Продолжительность приступов — от 2-х до 6 месяцев. Иног­да наблюдается и затяжной характер заболевания типа континуа. Таким образом, больным нередко выставляют диагнозы гай­морит, хронический ринит. Они проходят тщательное обследо­вание, консервативное и хирургиче­ское лечение, но существенного эффекта не отмечается.

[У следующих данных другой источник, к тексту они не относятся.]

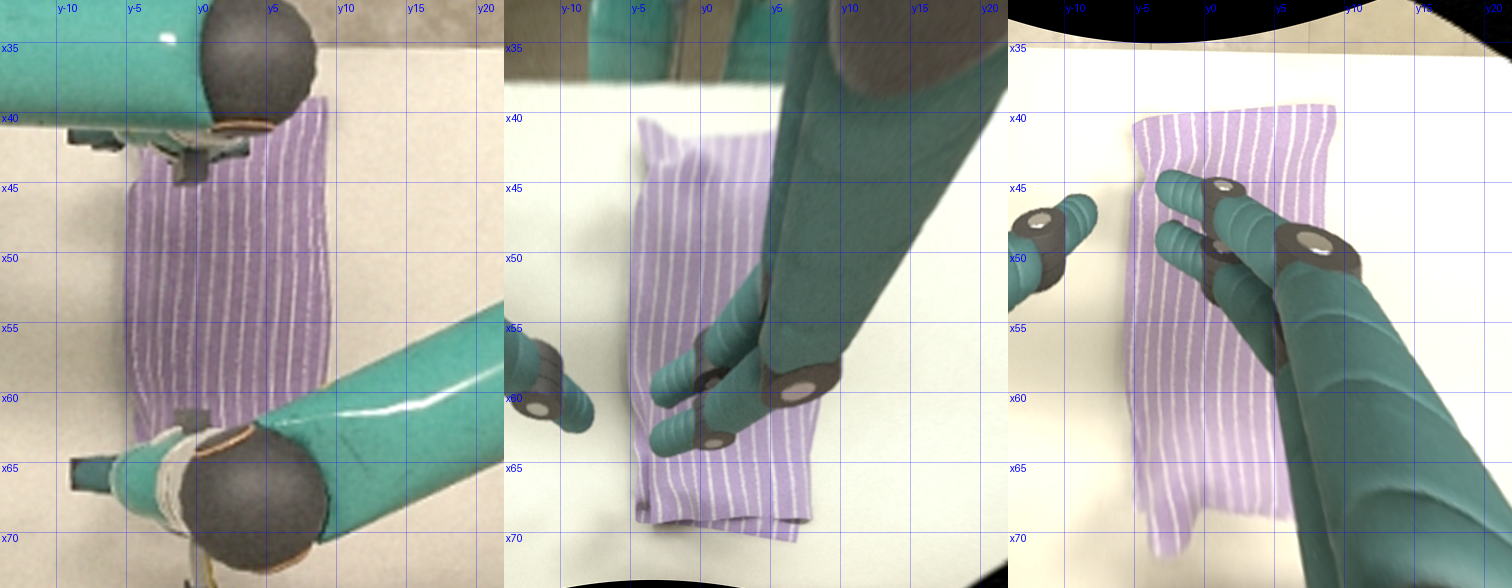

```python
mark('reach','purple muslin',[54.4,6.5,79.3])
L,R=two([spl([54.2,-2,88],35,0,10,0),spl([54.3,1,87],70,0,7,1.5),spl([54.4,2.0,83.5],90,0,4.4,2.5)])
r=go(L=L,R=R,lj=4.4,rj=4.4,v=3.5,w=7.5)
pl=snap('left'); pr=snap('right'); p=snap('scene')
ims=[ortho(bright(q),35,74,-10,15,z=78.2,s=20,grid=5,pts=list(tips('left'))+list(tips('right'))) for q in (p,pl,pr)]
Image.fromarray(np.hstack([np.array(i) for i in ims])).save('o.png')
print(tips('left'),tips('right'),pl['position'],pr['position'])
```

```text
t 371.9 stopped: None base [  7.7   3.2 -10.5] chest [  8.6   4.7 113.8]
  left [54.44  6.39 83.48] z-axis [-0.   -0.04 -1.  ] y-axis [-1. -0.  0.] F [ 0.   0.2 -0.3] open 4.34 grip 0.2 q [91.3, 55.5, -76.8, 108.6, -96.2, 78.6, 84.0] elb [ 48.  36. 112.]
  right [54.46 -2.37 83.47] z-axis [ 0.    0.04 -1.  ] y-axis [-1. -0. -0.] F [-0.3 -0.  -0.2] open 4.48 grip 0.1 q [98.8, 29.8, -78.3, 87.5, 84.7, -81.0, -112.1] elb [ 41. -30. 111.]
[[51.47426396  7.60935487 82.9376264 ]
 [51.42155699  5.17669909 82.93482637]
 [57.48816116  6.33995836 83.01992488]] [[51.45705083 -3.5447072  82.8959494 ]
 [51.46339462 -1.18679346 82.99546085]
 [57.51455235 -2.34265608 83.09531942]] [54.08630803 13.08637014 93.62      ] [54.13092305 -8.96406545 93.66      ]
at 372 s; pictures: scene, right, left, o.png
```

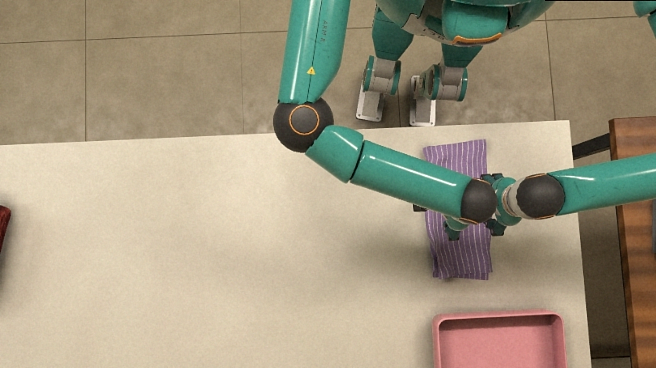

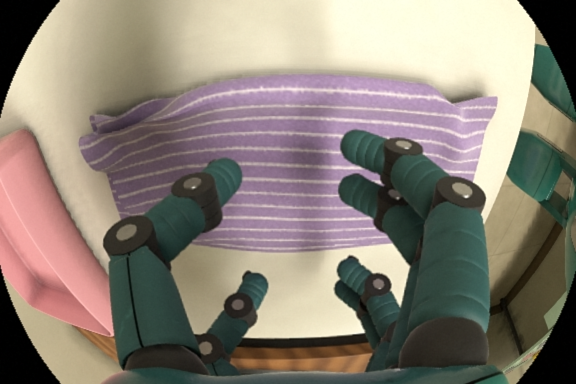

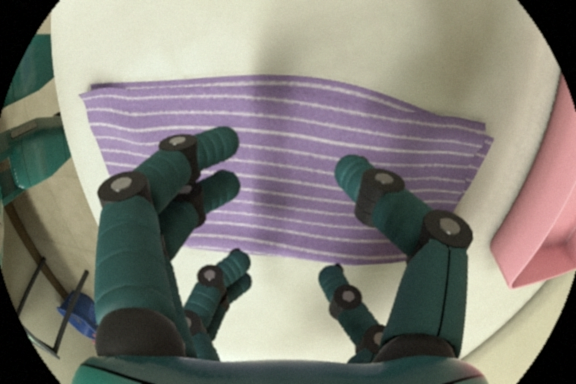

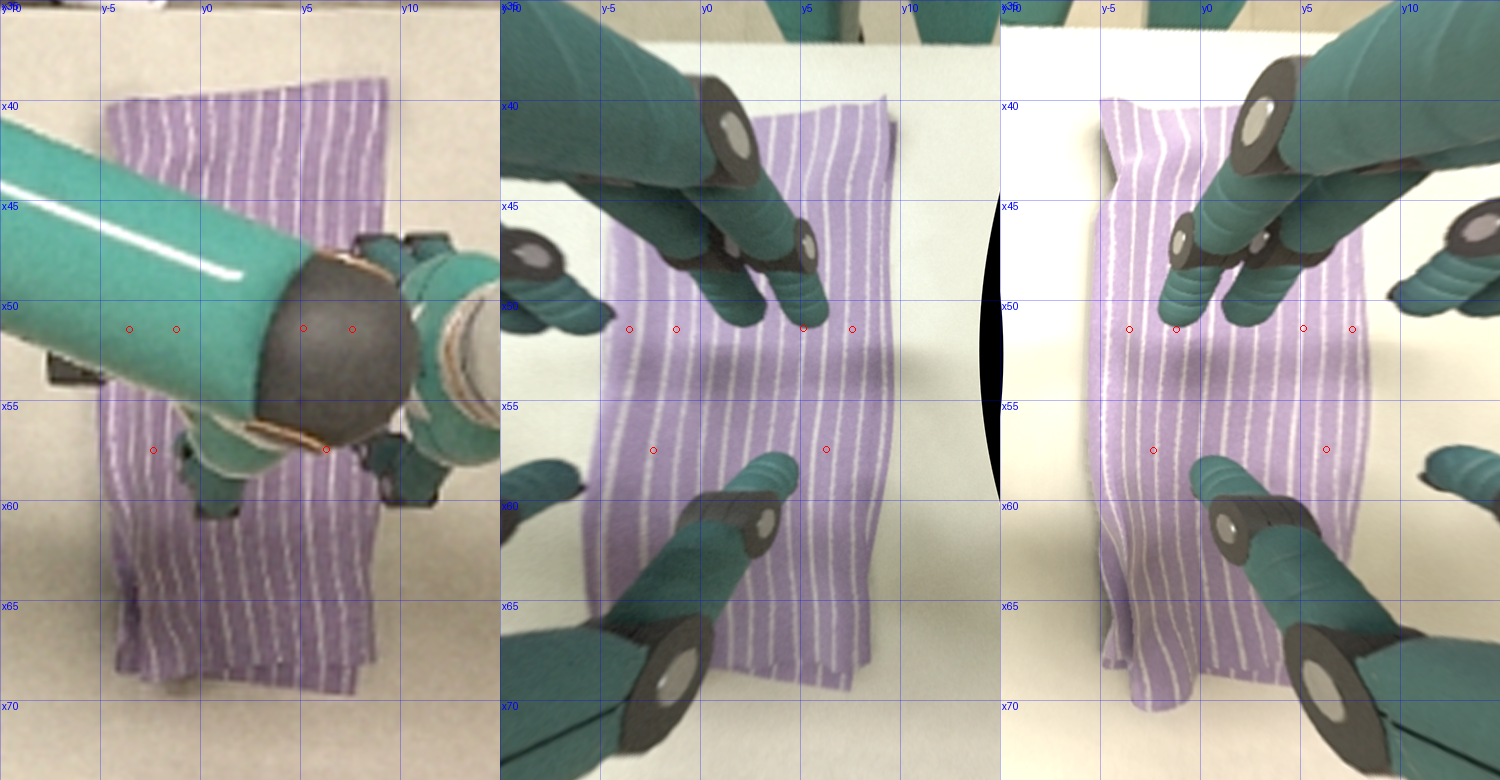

Псевдоастматические нарушения характеризу­ются приступообразно возникающими нарушениями частоты, ритма и глубины дыхания. Субъективно больные испытывают мучительное тягостное чувство удушья, ощущение стесненного дыхания, нехватки воздуха. Дыхание становится учащенным, по­верхностным, отмечаются добавочные вздохи. Приступы нару­шенного дыхания возникают спонтанно, в состоянии покоя, не связаны с физической нагрузкой, эмоциональным напряжением. Во время приступа не удается отметить вынужденной позы, не меняется внешний вид больного — выражение глаз, окраска кожных и слизистых покровов имеет обычный вид. Наряду с приступами расстройств дыхания можно было выявить наруше­ние сна, снижение аппетита, утрату активности, интереса, чувст­ва перспективы. Объективных признаков органического забо­левания дыхательных путей выявить не удается. Периодичность, суточные колебания дыхательных расстройств носят субъектив­ный характер без объективных признаков приступа, отсутствие органических изменений дыхательной системы при значитель­ной длительности заболевания, все это позволяет отграничить описанные проявления от бронхиальной астмы.

Обсессивно-фобический вариант представляет со­бой совершенно отличную форму сочетания обсессий и депрессивной симптоматики..

В случаях, которые относятся к МД, на первый план вы­ступают различного рода навязчивости и страхи, сопровождаю­щиеся сознанием их чуждости, насильственности собственному «Я», стремлением к их преодолению. Больные жалуются на на­вязчивый счет, воспоминания, представления, навязчивые опа­сения. Особенно часты и разнообразны фобии — это прежде всего страх умереть от остановки сердца, страх удушья, одино­чества, высоты, закрытых помещений и т. д. Внешние проявле­ния собственно депрессивных нарушений незначительны, а иног­да и совершенно отсутствуют. Доминирование в клинической картине навязчивостей и страхов затрудняет правильную ква­лификацию состояния, приводит к диагностическим ошибкам. Анализ структуры синдрома и тщательное изучение анамнеза по­зволяет выявить периодичность возникновения навязчивостей и страхов, а иногда, задолго предшествующие им, стертые спон­танные колебания настроения. Общую клиническую картину заболевания дополняют чувство слабости, разбитости, тяжести, снижение аппетита и нарушения сна с усилением навязчиво­стей в часы раннего пробуждения. Кроме того, суточные колеба­ния состояния, наличие суицидальных мыслей, тенденция к пе­риодическому («волнообразному») течению, купирование навязчивостей приемом антидепрессантов не оставляют сомнений в истинном генезе обсессивно-фобического синд­рома.